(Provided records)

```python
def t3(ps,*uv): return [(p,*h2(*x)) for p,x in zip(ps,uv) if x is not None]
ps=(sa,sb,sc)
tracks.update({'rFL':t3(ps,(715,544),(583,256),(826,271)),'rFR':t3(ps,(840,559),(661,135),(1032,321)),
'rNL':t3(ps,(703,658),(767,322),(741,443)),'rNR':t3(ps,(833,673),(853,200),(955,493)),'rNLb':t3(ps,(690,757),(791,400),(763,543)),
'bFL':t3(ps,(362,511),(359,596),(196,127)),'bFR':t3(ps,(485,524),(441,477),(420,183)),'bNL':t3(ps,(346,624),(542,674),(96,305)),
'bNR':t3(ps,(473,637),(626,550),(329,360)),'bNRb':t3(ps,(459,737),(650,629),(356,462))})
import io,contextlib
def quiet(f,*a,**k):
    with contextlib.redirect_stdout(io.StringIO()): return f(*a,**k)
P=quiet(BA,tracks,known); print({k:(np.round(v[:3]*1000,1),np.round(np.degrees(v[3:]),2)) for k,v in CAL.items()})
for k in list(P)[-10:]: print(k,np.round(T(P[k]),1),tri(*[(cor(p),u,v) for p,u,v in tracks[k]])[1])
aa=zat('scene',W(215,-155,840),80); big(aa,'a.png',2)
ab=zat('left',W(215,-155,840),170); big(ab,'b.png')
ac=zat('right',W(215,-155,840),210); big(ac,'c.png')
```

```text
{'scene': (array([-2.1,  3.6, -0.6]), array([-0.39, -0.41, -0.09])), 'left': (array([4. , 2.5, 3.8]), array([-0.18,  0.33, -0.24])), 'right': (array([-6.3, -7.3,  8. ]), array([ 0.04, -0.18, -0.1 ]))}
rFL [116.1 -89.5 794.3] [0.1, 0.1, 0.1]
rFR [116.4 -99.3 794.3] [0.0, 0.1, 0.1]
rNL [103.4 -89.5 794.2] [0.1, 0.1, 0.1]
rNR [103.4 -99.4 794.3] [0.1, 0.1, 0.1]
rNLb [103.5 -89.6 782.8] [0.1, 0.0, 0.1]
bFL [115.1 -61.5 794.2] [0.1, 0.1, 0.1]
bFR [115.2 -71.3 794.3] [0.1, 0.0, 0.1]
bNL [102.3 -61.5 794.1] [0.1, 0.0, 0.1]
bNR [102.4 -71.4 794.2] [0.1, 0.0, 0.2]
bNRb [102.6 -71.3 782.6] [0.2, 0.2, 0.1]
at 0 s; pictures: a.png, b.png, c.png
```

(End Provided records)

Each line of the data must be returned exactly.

```python
def t3(ps,*uv): return [(p,*h2(*x)) for p,x in zip(ps,uv) if x is not None]
ps=(sa,sb,sc)
tracks.update({'rFL':t3(ps,(715,544),(583,256),(826,271)),'rFR':t3(ps,(840,559),(661,135),(1032,321)),
'rNL':t3(ps,(703,658),(767,322),(741,443)),'rNR':t3(ps,(833,673),(853,200),(955,493)),'rNLb':t3(ps,(690,757),(791,400),(763,543)),
'bFL':t3(ps,(362,511),(359,596),(196,127)),'bFR':t3(ps,(485,524),(441,477),(420,183)),'bNL':t3(ps,(346,624),(542,674),(96,305)),
'bNR':t3(ps,(473,637),(626,550),(329,360)),'bNRb':t3(ps,(459,737),(650,629),(356,462))})
import io,contextlib
def quiet(f,*a,**k):
    with contextlib.redirect_stdout(io.StringIO()): return f(*a,**k)
P=quiet(BA,tracks,known); print({k:(np.round(v[:3]*1000,1),np.round(np.degrees(v[3:]),2)) for k,v in CAL.items()})
for k in list(P)[-10:]: print(k,np.round(T(P[k]),1),tri(*[(cor(p),u,v) for p,u,v in tracks[k]])[1])
aa=zat('scene',W(215,-155,840),80); big(aa,'a.png',2)
ab=zat('left',W(215,-155,840),170); big(ab,'b.png')
ac=zat('right',W(215,-155,840),210); big(ac,'c.png')
```

```text
{'scene': (array([-2.1,  3.6, -0.6]), array([-0.39, -0.41, -0.09])), 'left': (array([4. , 2.5, 3.8]), array([-0.18,  0.33, -0.24])), 'right': (array([-6.3, -7.3,  8. ]), array([ 0.04, -0.18, -0.1 ]))}
rFL [116.1 -89.5 794.3] [0.1, 0.1, 0.1]
rFR [116.4 -99.3 794.3] [0.0, 0.1, 0.1]
rNL [103.4 -89.5 794.2] [0.1, 0.1, 0.1]
rNR [103.4 -99.4 794.3] [0.1, 0.1, 0.1]
rNLb [103.5 -89.6 782.8] [0.1, 0.0, 0.1]
bFL [115.1 -61.5 794.2] [0.1, 0.1, 0.1]
bFR [115.2 -71.3 794.3] [0.1, 0.0, 0.1]
bNL [102.3 -61.5 794.1] [0.1, 0.0, 0.1]
bNR [102.4 -71.4 794.2] [0.1, 0.0, 0.2]
bNRb [102.6 -71.3 782.6] [0.2, 0.2, 0.1]
at 0 s; pictures: a.png, b.png, c.png
```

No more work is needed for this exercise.